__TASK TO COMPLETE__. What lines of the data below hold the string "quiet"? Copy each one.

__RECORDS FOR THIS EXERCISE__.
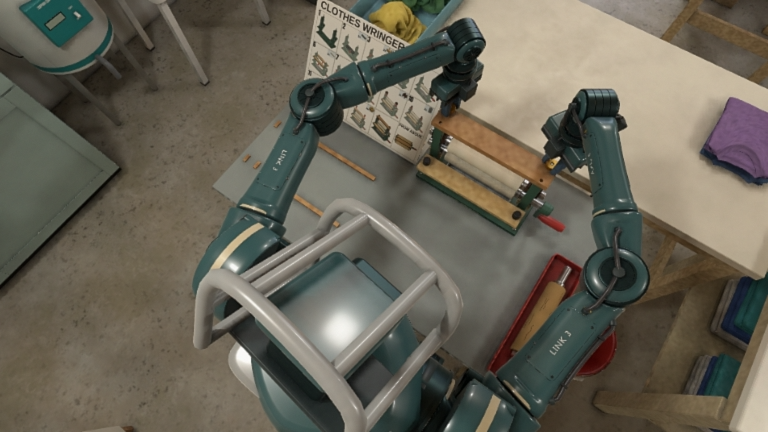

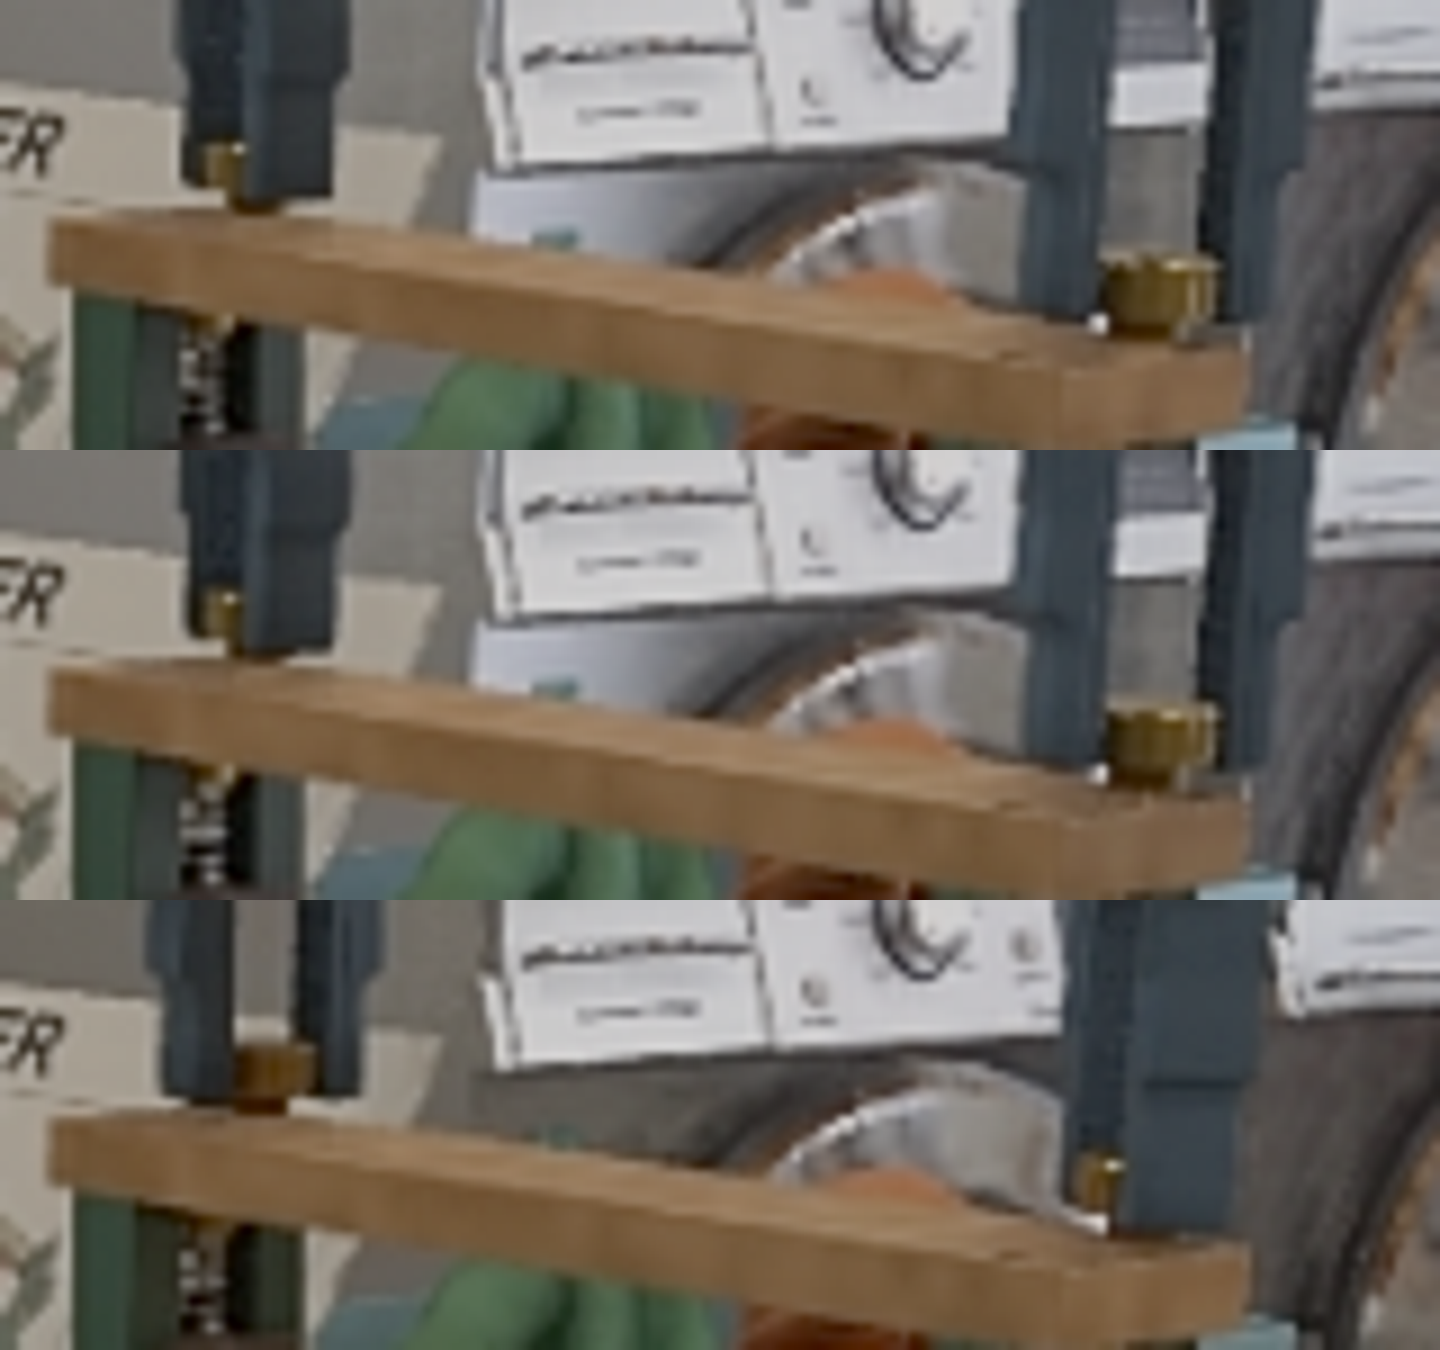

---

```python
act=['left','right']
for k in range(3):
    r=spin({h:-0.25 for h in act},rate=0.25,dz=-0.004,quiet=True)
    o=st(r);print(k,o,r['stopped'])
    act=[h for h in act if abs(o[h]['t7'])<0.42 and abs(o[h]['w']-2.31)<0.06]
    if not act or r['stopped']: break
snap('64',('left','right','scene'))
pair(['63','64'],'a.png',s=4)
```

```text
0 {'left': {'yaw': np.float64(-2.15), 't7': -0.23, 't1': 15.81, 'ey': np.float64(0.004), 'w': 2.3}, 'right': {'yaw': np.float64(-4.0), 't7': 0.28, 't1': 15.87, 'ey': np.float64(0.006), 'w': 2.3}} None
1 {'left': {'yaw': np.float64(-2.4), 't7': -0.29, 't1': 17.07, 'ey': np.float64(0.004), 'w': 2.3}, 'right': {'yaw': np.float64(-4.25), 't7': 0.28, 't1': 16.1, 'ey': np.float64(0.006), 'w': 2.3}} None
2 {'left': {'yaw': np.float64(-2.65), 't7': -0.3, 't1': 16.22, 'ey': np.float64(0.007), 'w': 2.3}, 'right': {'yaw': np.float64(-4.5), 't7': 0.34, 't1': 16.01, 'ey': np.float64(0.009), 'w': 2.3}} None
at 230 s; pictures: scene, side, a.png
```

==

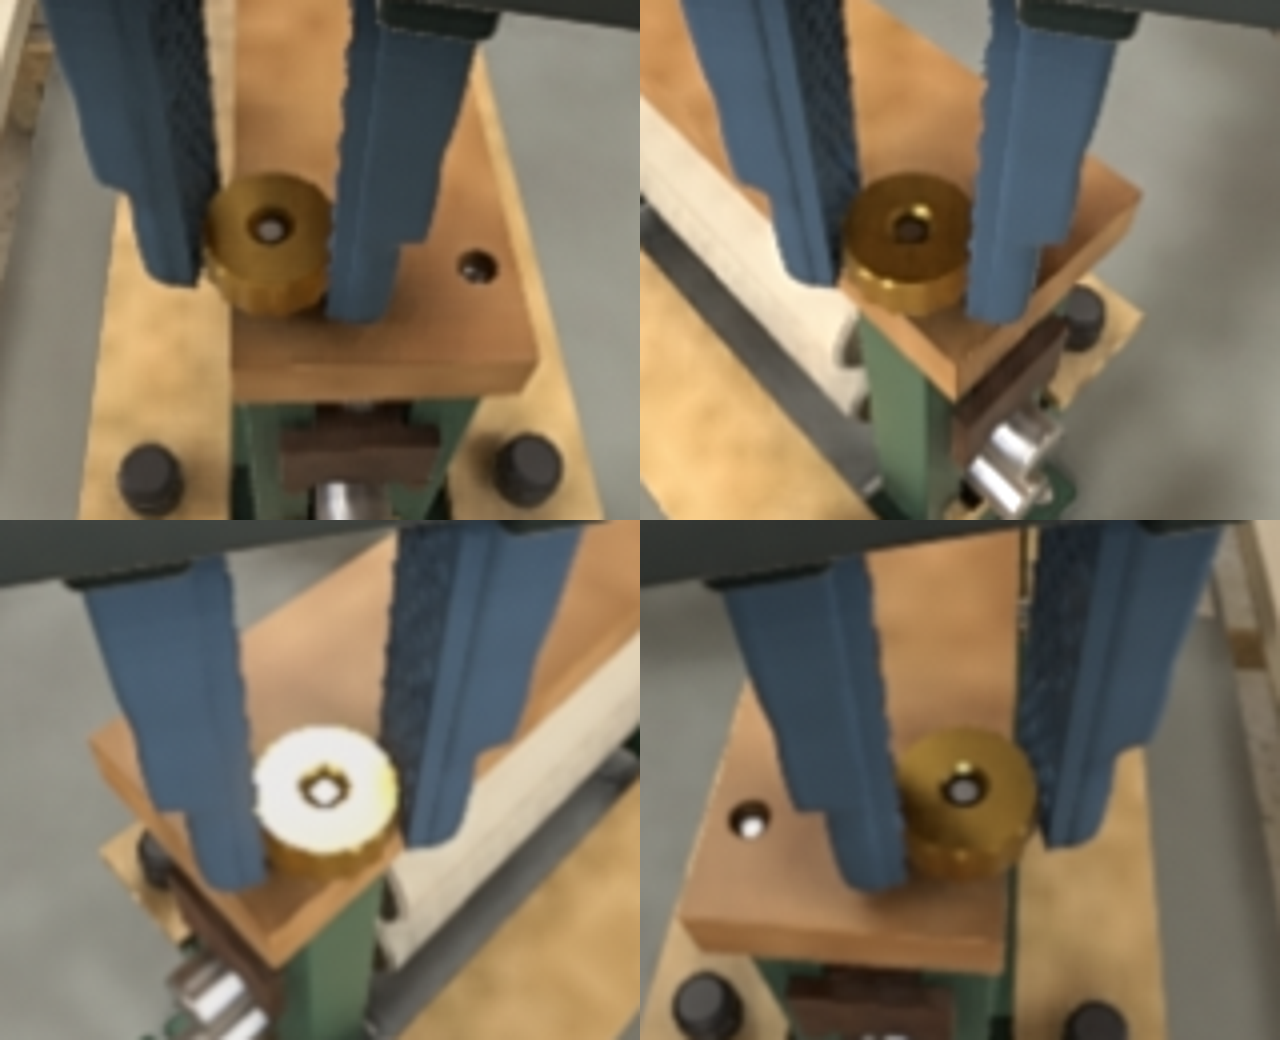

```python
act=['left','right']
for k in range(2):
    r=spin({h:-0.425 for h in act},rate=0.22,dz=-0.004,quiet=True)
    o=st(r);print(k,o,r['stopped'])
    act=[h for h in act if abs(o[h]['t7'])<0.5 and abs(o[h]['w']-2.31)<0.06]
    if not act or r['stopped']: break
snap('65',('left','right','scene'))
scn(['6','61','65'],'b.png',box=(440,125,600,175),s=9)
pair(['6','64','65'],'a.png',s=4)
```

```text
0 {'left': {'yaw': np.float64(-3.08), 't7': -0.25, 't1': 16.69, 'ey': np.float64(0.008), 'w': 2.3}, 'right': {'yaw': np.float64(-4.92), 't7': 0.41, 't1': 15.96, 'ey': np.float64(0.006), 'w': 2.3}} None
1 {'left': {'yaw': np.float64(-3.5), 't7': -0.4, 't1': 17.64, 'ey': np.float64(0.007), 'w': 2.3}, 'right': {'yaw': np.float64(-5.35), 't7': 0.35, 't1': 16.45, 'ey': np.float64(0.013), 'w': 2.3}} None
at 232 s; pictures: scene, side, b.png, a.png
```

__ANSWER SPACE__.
    r=spin({h:-0.25 for h in act},rate=0.25,dz=-0.004,quiet=True)
    r=spin({h:-0.425 for h in act},rate=0.22,dz=-0.004,quiet=True)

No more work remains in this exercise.